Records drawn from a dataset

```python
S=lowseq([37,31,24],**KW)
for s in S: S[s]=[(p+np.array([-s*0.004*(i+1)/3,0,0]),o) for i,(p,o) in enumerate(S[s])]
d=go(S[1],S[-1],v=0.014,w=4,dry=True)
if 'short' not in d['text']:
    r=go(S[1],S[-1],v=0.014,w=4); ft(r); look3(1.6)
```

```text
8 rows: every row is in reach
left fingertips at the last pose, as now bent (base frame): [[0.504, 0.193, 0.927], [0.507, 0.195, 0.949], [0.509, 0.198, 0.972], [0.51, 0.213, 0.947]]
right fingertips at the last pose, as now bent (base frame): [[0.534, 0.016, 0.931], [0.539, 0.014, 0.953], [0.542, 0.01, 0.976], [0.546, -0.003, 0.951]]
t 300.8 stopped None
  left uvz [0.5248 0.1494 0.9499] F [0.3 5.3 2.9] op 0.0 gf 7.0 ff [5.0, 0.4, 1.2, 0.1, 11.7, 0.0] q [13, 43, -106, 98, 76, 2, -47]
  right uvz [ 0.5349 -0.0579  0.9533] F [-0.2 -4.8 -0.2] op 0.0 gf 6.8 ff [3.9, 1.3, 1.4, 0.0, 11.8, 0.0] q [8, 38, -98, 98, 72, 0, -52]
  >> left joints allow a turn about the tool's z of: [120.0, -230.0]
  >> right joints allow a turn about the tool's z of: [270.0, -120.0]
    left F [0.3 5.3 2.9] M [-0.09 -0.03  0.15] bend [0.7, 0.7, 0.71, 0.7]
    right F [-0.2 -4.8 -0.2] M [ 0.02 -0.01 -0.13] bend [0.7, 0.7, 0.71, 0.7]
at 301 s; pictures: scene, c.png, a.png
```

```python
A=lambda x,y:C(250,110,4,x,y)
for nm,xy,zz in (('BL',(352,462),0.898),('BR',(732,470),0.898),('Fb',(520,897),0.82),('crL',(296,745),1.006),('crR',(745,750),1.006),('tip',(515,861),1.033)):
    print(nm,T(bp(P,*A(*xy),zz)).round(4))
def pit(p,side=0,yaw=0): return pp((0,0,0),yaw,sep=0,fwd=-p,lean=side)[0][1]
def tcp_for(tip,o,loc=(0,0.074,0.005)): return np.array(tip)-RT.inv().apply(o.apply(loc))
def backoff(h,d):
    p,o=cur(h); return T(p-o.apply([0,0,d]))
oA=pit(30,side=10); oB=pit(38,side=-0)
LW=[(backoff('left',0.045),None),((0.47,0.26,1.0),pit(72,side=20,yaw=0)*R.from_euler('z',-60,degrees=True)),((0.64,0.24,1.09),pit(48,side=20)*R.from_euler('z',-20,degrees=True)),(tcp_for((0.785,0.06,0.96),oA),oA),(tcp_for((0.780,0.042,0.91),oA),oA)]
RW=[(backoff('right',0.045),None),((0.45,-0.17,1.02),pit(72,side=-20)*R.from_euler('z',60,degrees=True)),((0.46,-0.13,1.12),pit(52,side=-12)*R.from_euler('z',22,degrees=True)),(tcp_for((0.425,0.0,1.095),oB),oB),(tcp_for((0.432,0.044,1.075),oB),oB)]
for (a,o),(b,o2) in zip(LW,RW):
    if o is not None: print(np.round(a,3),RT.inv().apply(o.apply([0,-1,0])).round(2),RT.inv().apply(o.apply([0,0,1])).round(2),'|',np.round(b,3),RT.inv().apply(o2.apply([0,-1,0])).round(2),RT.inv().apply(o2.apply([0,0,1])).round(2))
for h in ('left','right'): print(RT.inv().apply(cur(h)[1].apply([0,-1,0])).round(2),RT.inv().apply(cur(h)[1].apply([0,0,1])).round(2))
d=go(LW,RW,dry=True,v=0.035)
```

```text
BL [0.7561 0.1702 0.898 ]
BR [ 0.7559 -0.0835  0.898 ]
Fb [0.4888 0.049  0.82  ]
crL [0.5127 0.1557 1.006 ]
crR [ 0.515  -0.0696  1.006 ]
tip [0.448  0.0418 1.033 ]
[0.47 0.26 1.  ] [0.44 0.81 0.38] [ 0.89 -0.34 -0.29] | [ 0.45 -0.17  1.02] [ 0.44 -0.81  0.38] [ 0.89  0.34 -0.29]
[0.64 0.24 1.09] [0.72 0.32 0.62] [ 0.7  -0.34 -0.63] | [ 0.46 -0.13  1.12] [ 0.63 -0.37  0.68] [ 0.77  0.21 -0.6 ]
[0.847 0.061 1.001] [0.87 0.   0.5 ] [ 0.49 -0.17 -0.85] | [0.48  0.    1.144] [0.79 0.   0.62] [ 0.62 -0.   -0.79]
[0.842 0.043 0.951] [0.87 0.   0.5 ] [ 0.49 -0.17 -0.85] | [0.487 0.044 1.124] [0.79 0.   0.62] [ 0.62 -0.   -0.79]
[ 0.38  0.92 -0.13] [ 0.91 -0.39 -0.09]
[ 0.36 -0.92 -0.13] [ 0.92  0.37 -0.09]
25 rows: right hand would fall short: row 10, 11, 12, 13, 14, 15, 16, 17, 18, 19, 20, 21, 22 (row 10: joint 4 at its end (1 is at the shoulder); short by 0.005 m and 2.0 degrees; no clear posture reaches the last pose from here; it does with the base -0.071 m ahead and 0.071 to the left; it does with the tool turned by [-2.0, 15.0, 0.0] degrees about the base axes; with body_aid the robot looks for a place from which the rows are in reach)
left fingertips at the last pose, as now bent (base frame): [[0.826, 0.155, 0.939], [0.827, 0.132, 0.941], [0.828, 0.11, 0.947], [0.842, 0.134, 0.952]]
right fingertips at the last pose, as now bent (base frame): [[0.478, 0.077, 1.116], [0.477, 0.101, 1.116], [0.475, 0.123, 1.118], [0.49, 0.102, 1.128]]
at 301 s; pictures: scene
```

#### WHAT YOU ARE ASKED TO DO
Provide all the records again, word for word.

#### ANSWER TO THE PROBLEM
```python
S=lowseq([37,31,24],**KW)
for s in S: S[s]=[(p+np.array([-s*0.004*(i+1)/3,0,0]),o) for i,(p,o) in enumerate(S[s])]
d=go(S[1],S[-1],v=0.014,w=4,dry=True)
if 'short' not in d['text']:
    r=go(S[1],S[-1],v=0.014,w=4); ft(r); look3(1.6)
```

```text
8 rows: every row is in reach
left fingertips at the last pose, as now bent (base frame): [[0.504, 0.193, 0.927], [0.507, 0.195, 0.949], [0.509, 0.198, 0.972], [0.51, 0.213, 0.947]]
right fingertips at the last pose, as now bent (base frame): [[0.534, 0.016, 0.931], [0.539, 0.014, 0.953], [0.542, 0.01, 0.976], [0.546, -0.003, 0.951]]
t 300.8 stopped None
  left uvz [0.5248 0.1494 0.9499] F [0.3 5.3 2.9] op 0.0 gf 7.0 ff [5.0, 0.4, 1.2, 0.1, 11.7, 0.0] q [13, 43, -106, 98, 76, 2, -47]
  right uvz [ 0.5349 -0.0579  0.9533] F [-0.2 -4.8 -0.2] op 0.0 gf 6.8 ff [3.9, 1.3, 1.4, 0.0, 11.8, 0.0] q [8, 38, -98, 98, 72, 0, -52]
  >> left joints allow a turn about the tool's z of: [120.0, -230.0]
  >> right joints allow a turn about the tool's z of: [270.0, -120.0]
    left F [0.3 5.3 2.9] M [-0.09 -0.03  0.15] bend [0.7, 0.7, 0.71, 0.7]
    right F [-0.2 -4.8 -0.2] M [ 0.02 -0.01 -0.13] bend [0.7, 0.7, 0.71, 0.7]
at 301 s; pictures: scene, c.png, a.png
```

```python
A=lambda x,y:C(250,110,4,x,y)
for nm,xy,zz in (('BL',(352,462),0.898),('BR',(732,470),0.898),('Fb',(520,897),0.82),('crL',(296,745),1.006),('crR',(745,750),1.006),('tip',(515,861),1.033)):
    print(nm,T(bp(P,*A(*xy),zz)).round(4))
def pit(p,side=0,yaw=0): return pp((0,0,0),yaw,sep=0,fwd=-p,lean=side)[0][1]
def tcp_for(tip,o,loc=(0,0.074,0.005)): return np.array(tip)-RT.inv().apply(o.apply(loc))
def backoff(h,d):
    p,o=cur(h); return T(p-o.apply([0,0,d]))
oA=pit(30,side=10); oB=pit(38,side=-0)
LW=[(backoff('left',0.045),None),((0.47,0.26,1.0),pit(72,side=20,yaw=0)*R.from_euler('z',-60,degrees=True)),((0.64,0.24,1.09),pit(48,side=20)*R.from_euler('z',-20,degrees=True)),(tcp_for((0.785,0.06,0.96),oA),oA),(tcp_for((0.780,0.042,0.91),oA),oA)]
RW=[(backoff('right',0.045),None),((0.45,-0.17,1.02),pit(72,side=-20)*R.from_euler('z',60,degrees=True)),((0.46,-0.13,1.12),pit(52,side=-12)*R.from_euler('z',22,degrees=True)),(tcp_for((0.425,0.0,1.095),oB),oB),(tcp_for((0.432,0.044,1.075),oB),oB)]
for (a,o),(b,o2) in zip(LW,RW):
    if o is not None: print(np.round(a,3),RT.inv().apply(o.apply([0,-1,0])).round(2),RT.inv().apply(o.apply([0,0,1])).round(2),'|',np.round(b,3),RT.inv().apply(o2.apply([0,-1,0])).round(2),RT.inv().apply(o2.apply([0,0,1])).round(2))
for h in ('left','right'): print(RT.inv().apply(cur(h)[1].apply([0,-1,0])).round(2),RT.inv().apply(cur(h)[1].apply([0,0,1])).round(2))
d=go(LW,RW,dry=True,v=0.035)
```

```text
BL [0.7561 0.1702 0.898 ]
BR [ 0.7559 -0.0835  0.898 ]
Fb [0.4888 0.049  0.82  ]
crL [0.5127 0.1557 1.006 ]
crR [ 0.515  -0.0696  1.006 ]
tip [0.448  0.0418 1.033 ]
[0.47 0.26 1.  ] [0.44 0.81 0.38] [ 0.89 -0.34 -0.29] | [ 0.45 -0.17  1.02] [ 0.44 -0.81  0.38] [ 0.89  0.34 -0.29]
[0.64 0.24 1.09] [0.72 0.32 0.62] [ 0.7  -0.34 -0.63] | [ 0.46 -0.13  1.12] [ 0.63 -0.37  0.68] [ 0.77  0.21 -0.6 ]
[0.847 0.061 1.001] [0.87 0.   0.5 ] [ 0.49 -0.17 -0.85] | [0.48  0.    1.144] [0.79 0.   0.62] [ 0.62 -0.   -0.79]
[0.842 0.043 0.951] [0.87 0.   0.5 ] [ 0.49 -0.17 -0.85] | [0.487 0.044 1.124] [0.79 0.   0.62] [ 0.62 -0.   -0.79]
[ 0.38  0.92 -0.13] [ 0.91 -0.39 -0.09]
[ 0.36 -0.92 -0.13] [ 0.92  0.37 -0.09]
25 rows: right hand would fall short: row 10, 11, 12, 13, 14, 15, 16, 17, 18, 19, 20, 21, 22 (row 10: joint 4 at its end (1 is at the shoulder); short by 0.005 m and 2.0 degrees; no clear posture reaches the last pose from here; it does with the base -0.071 m ahead and 0.071 to the left; it does with the tool turned by [-2.0, 15.0, 0.0] degrees about the base axes; with body_aid the robot looks for a place from which the rows are in reach)
left fingertips at the last pose, as now bent (base frame): [[0.826, 0.155, 0.939], [0.827, 0.132, 0.941], [0.828, 0.11, 0.947], [0.842, 0.134, 0.952]]
right fingertips at the last pose, as now bent (base frame): [[0.478, 0.077, 1.116], [0.477, 0.101, 1.116], [0.475, 0.123, 1.118], [0.49, 0.102, 1.128]]
at 301 s; pictures: scene
```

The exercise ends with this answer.